Thursday, June 12, 2008

Tuesday, June 10, 2008. Bexley, Ohio. Jeni Fleming Trio dazzles audience at Trinity seminary.

The second of three concerts in the twenty fourth annual Tuesday at Trinity was an evening of simple summer pleasures. Ice cream and music from the American Songbook. The performance was by a female jazz vocalist and two musicians, all three from Bozeman, Montana.

Does it sound a bit eccentric? Bozeman, Montana jazz musicians performing at a Lutheran seminary in Bexley, Ohio.

The Jeni Fleming Trio offered an hour and a half of American standards, rearranged, rewritten and remarkable.

The trio is Jeni Fleming, Jake Fleming and Craig Hall.

Trinity Lutheran Seminary is on the trio’s tour itinerary because Jeni’s father is president of the school.

Occasionally nepotism works very well and the performance of this trio is one of those times.

The concert is in the Gloria Dei worship center. The interior is shaped like the acoustic tent used at the Columbus Symphony Orchestra for its Summer at the Pops, or the Island Park Band Shell summer concerts of the Dayton Philharmonic. But the worship center is air-conditioned.

The audience is large, more than one hundred fifty people.

The usual Trinity audience, knowledgeable and sophisticated in their musical tastes.

Mostly women. Of all age ranges. Seniors, middle aged, mature mothers and young mothers. Capital and Trinity faculty. College students and high school girls. For the women in the audience, the hair colors are much more limited than the ages. Grey and white, with the occasional brunette. But, hands down, the dominant hair color for the audience is Lutheran blond.

The men in the audience. Some bald, a few beards. Mostly grey haired. Three African men; one speculating with his neighbor about travel to Montana. Some familiar faces from the seminary faculty, staff and Bexley neighbors.

The men and women in audience are attired in similar hues; white, cream, tan and pastel yellow. Occasional sparkles of color among the audience. For the men, brightest color is green, but even that is pastel green. For the women, pastel pink and fuchsia.


While the crowd gathers and finds their seats, the sanctuary itself is uncluttered save for the instruments the musicians will use: an upright bass viol, an electric guitar, an acoustic guitar and a saxophone.
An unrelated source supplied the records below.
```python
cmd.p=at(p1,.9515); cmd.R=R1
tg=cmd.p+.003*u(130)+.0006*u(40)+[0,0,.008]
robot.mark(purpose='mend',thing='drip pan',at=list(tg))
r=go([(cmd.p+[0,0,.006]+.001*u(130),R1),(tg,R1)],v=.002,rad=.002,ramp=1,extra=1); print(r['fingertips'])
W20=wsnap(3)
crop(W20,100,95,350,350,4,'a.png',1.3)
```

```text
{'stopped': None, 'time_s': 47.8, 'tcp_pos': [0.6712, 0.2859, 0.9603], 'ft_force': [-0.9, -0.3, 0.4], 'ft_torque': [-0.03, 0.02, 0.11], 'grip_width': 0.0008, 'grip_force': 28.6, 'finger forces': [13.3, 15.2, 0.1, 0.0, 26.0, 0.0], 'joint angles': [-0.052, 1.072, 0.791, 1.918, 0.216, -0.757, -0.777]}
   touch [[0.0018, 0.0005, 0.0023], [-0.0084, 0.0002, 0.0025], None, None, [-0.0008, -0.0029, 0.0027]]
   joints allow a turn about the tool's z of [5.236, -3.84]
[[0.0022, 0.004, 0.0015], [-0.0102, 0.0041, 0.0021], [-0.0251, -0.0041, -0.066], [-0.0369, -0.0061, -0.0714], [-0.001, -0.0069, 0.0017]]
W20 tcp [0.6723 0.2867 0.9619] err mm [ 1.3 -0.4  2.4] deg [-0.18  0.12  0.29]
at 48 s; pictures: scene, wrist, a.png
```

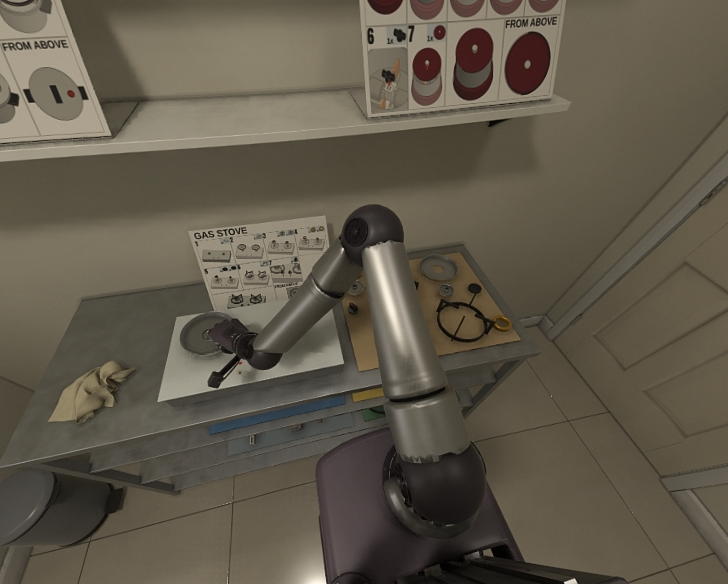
Amplifiers and loud speakers are arranged around the edge of the alter platform at the sanctuary.

The three musicians walk to their instruments in the sanctuary. Dark suits for the men. Jake has a white tee shirt. Craig has a deep, deep purple dress shirt and a dark blue silk tie. Jeni is in a vivid red cocktail dress. A matching red shawl covers Jeni’s shoulders and arms. She also wears high heels, perhaps four inches high, with black ribbon straps. Agonizing, no doubt but a distraction. A distraction so compelling I forget my speculation about where men in Bozeman buy their dark suits.

This year the trio has completed a spring tour through Tennessee, Alabama and Louisiana. They came to Bexley following a Saturday concert in Rapid City, South Dakota.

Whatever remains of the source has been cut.